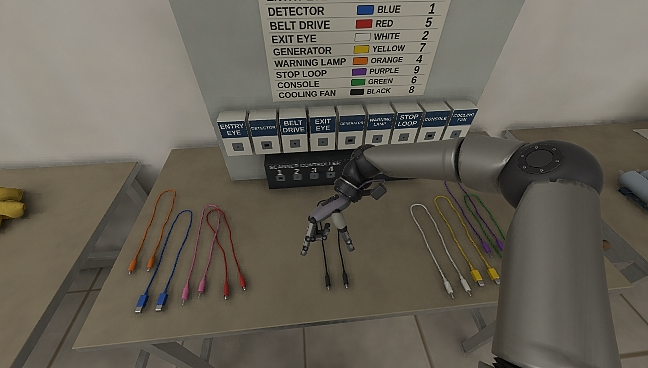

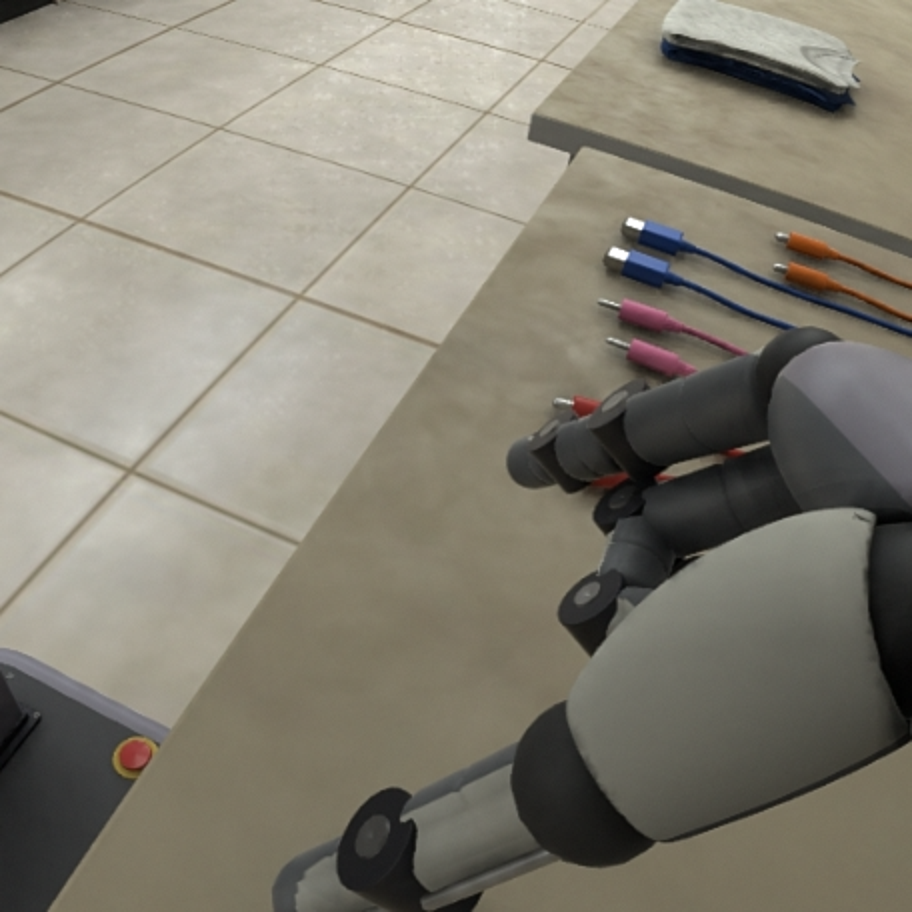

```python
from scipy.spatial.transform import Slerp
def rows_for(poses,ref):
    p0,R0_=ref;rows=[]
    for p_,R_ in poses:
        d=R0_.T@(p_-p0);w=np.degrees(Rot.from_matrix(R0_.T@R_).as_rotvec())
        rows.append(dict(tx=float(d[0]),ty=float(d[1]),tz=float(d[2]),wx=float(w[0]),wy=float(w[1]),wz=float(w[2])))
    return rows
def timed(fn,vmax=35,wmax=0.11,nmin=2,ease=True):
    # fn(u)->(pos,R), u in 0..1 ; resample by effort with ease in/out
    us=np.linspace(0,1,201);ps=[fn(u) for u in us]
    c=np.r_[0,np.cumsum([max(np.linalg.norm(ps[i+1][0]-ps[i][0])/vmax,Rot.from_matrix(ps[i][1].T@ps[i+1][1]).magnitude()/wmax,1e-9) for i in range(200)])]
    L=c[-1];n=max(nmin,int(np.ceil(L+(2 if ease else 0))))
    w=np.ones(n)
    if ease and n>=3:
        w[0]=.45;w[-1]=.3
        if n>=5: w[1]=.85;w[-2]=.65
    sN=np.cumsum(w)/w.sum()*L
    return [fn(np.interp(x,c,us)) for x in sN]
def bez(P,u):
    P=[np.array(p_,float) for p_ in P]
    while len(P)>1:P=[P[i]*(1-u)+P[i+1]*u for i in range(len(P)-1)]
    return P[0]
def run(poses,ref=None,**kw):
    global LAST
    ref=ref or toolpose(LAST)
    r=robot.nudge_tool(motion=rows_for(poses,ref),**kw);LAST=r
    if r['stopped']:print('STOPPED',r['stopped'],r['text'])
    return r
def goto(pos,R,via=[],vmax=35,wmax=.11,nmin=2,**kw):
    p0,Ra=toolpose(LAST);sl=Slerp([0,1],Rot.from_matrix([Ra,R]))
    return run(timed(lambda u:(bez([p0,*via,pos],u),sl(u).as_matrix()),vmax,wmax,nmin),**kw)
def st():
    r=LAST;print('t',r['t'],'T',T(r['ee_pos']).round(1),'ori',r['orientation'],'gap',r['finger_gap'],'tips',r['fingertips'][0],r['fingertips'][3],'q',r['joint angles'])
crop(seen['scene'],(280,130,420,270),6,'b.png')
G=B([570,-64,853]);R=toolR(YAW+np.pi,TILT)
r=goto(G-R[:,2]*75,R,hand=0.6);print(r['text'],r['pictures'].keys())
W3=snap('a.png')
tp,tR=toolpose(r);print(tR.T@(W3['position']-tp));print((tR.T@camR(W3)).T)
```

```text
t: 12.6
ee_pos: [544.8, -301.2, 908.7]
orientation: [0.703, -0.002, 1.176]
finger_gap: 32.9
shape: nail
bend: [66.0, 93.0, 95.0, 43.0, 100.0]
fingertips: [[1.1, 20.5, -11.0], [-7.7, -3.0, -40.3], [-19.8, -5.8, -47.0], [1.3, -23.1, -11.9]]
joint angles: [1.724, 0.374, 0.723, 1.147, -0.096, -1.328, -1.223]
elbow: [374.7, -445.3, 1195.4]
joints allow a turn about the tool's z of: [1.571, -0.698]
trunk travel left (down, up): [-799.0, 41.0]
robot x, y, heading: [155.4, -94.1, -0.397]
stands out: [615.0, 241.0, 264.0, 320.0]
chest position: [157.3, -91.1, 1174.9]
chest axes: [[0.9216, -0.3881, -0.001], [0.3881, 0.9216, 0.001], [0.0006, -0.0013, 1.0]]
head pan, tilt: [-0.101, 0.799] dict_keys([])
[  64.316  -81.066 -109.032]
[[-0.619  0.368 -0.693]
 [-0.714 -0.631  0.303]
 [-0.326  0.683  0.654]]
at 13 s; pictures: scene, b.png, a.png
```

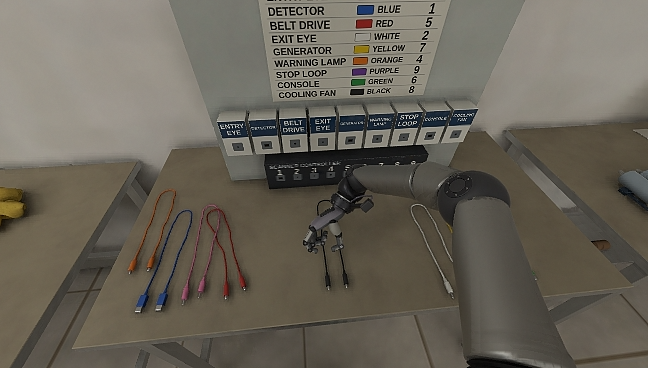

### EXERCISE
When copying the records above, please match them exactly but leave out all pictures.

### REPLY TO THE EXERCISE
```python
from scipy.spatial.transform import Slerp
def rows_for(poses,ref):
    p0,R0_=ref;rows=[]
    for p_,R_ in poses:
        d=R0_.T@(p_-p0);w=np.degrees(Rot.from_matrix(R0_.T@R_).as_rotvec())
        rows.append(dict(tx=float(d[0]),ty=float(d[1]),tz=float(d[2]),wx=float(w[0]),wy=float(w[1]),wz=float(w[2])))
    return rows
def timed(fn,vmax=35,wmax=0.11,nmin=2,ease=True):
    # fn(u)->(pos,R), u in 0..1 ; resample by effort with ease in/out
    us=np.linspace(0,1,201);ps=[fn(u) for u in us]
    c=np.r_[0,np.cumsum([max(np.linalg.norm(ps[i+1][0]-ps[i][0])/vmax,Rot.from_matrix(ps[i][1].T@ps[i+1][1]).magnitude()/wmax,1e-9) for i in range(200)])]
    L=c[-1];n=max(nmin,int(np.ceil(L+(2 if ease else 0))))
    w=np.ones(n)
    if ease and n>=3:
        w[0]=.45;w[-1]=.3
        if n>=5: w[1]=.85;w[-2]=.65
    sN=np.cumsum(w)/w.sum()*L
    return [fn(np.interp(x,c,us)) for x in sN]
def bez(P,u):
    P=[np.array(p_,float) for p_ in P]
    while len(P)>1:P=[P[i]*(1-u)+P[i+1]*u for i in range(len(P)-1)]
    return P[0]
def run(poses,ref=None,**kw):
    global LAST
    ref=ref or toolpose(LAST)
    r=robot.nudge_tool(motion=rows_for(poses,ref),**kw);LAST=r
    if r['stopped']:print('STOPPED',r['stopped'],r['text'])
    return r
def goto(pos,R,via=[],vmax=35,wmax=.11,nmin=2,**kw):
    p0,Ra=toolpose(LAST);sl=Slerp([0,1],Rot.from_matrix([Ra,R]))
    return run(timed(lambda u:(bez([p0,*via,pos],u),sl(u).as_matrix()),vmax,wmax,nmin),**kw)
def st():
    r=LAST;print('t',r['t'],'T',T(r['ee_pos']).round(1),'ori',r['orientation'],'gap',r['finger_gap'],'tips',r['fingertips'][0],r['fingertips'][3],'q',r['joint angles'])
crop(seen['scene'],(280,130,420,270),6,'b.png')
G=B([570,-64,853]);R=toolR(YAW+np.pi,TILT)
r=goto(G-R[:,2]*75,R,hand=0.6);print(r['text'],r['pictures'].keys())
W3=snap('a.png')
tp,tR=toolpose(r);print(tR.T@(W3['position']-tp));print((tR.T@camR(W3)).T)
```

```text
t: 12.6
ee_pos: [544.8, -301.2, 908.7]
orientation: [0.703, -0.002, 1.176]
finger_gap: 32.9
shape: nail
bend: [66.0, 93.0, 95.0, 43.0, 100.0]
fingertips: [[1.1, 20.5, -11.0], [-7.7, -3.0, -40.3], [-19.8, -5.8, -47.0], [1.3, -23.1, -11.9]]
joint angles: [1.724, 0.374, 0.723, 1.147, -0.096, -1.328, -1.223]
elbow: [374.7, -445.3, 1195.4]
joints allow a turn about the tool's z of: [1.571, -0.698]
trunk travel left (down, up): [-799.0, 41.0]
robot x, y, heading: [155.4, -94.1, -0.397]
stands out: [615.0, 241.0, 264.0, 320.0]
chest position: [157.3, -91.1, 1174.9]
chest axes: [[0.9216, -0.3881, -0.001], [0.3881, 0.9216, 0.001], [0.0006, -0.0013, 1.0]]
head pan, tilt: [-0.101, 0.799] dict_keys([])
[  64.316  -81.066 -109.032]
[[-0.619  0.368 -0.693]
 [-0.714 -0.631  0.303]
 [-0.326  0.683  0.654]]
at 13 s; pictures: scene, b.png, a.png
```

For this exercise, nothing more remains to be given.